Nach bestandskräftiger Einkommensteuerfestsetzung: Kein Verlustvortrag mehr

Ein Verlustvortrag aus der Veräußerung von Aktien ist in einem Verlustfeststellungsbescheid nicht zu berücksichtigen, wenn weder die Voraussetzungen zur Änderung der bestandskräftigen Einkommensteuerfestsetzung nach den Vorschriften der Abgabenordnung noch gemäß § 10d Absatz 4 Satz 5 Einkommensteuergesetz (EStG) gegeben sind. Das hat das Finanzgericht (FG) Düsseldorf entschieden.

Es hatte über die mögliche verfahrensrechtliche Korrektur eines Bescheids über die gesonderte Feststellung des verbleibenden Verlustvortrags zur Einkommensteuer ("Verlustfeststellungsbescheid") auf den 31.12.2021 zu entscheiden.

Die Kläger sind zusammenveranlagte Ehegatten und begehrten nachträglich einen höheren Verlustvortrag aus der Veräußerung von Aktien. Sie wurden zunächst erklärungsgemäß zur Einkommensteuer 2021 veranlagt. Neben dem Einkommensteuerbescheid erging ein Verlustfeststellungsbescheid auf den 31.12.2021. Beide Bescheide wurden nicht mit Einspruch angefochten. Nachdem die Kläger von der Bank eine nachträglich ausgestellte "Ersatz-Steuerbescheinigung" einreichten, aus der sich unter anderem höhere Verluste aus der Veräußerung von Aktien ergaben, beantragten sie die Änderung der Bescheide.

Das beklagte Finanzamt lehnte dies ab, da keine Korrekturvorschrift einschlägig sei. (Lediglich) gegen den Ablehnungsbescheid betreffend den Verlustfeststellungsbescheid legten die Kläger sodann Einspruch und Klage ein.
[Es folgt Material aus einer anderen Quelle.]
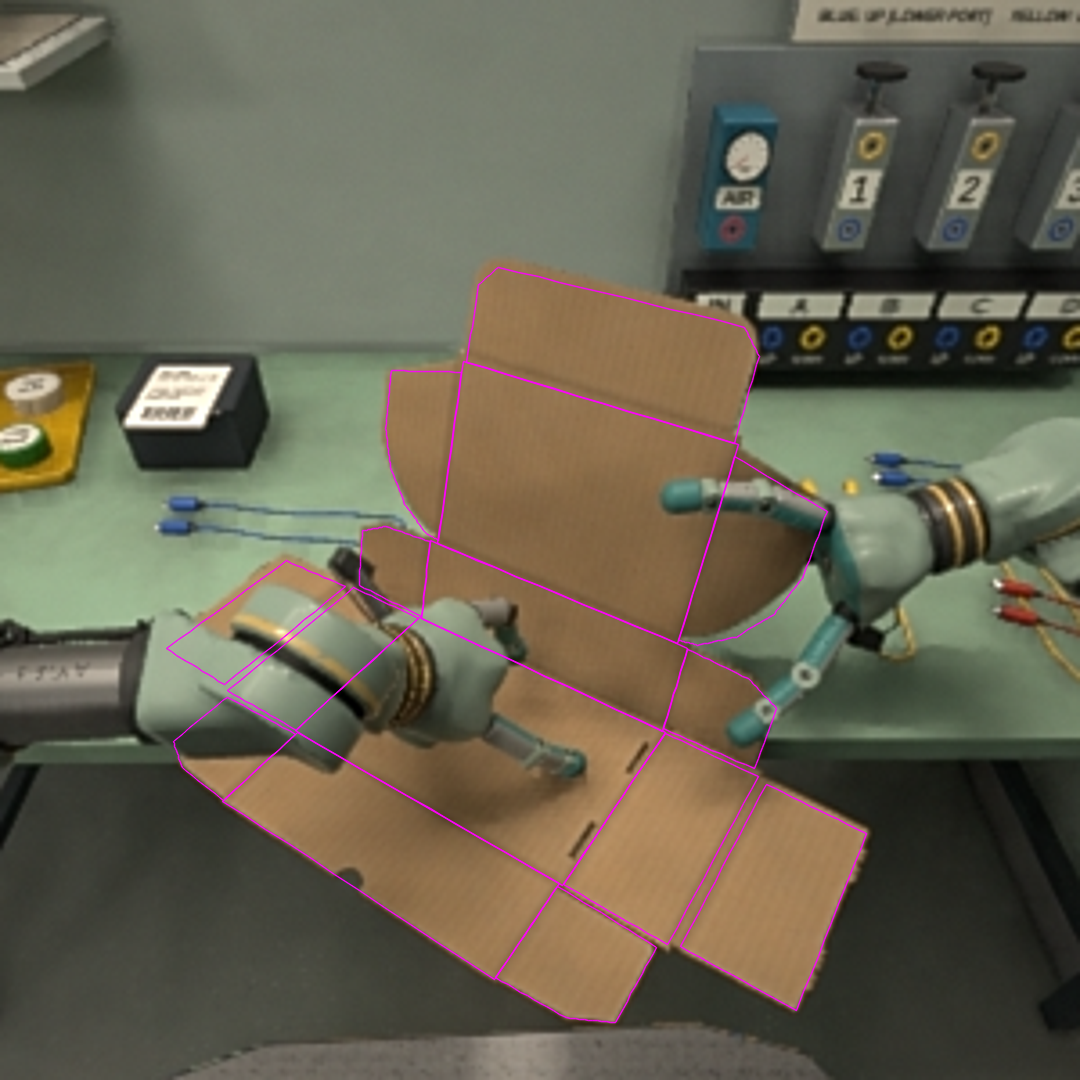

Das FG hat die Klage abgewiesen. Die nachträglich erklärten Veräußerungsverluste könnten nicht in dem Verlustfeststellungsbescheid auf den 31.12.2021 berücksichtigt werden. Eine entsprechende Änderung sei infolge der bestandskräftigen Einkommensteuerfestsetzung, der die streitigen Verluste nicht zugrunde liegen, ausgeschlossen. Denn es lägen weder die Voraussetzungen für eine Änderung der Einkommensteuerfestsetzung nach Maßgabe der Änderungsvorschriften der Abgabenordnung (AO) noch die des § 10d Abs. 4 Satz 5 EStG vor. Die Kläger hätten den Ablehnungsbescheid, soweit dieser die Einkommensteuer betraf, nicht angefochten.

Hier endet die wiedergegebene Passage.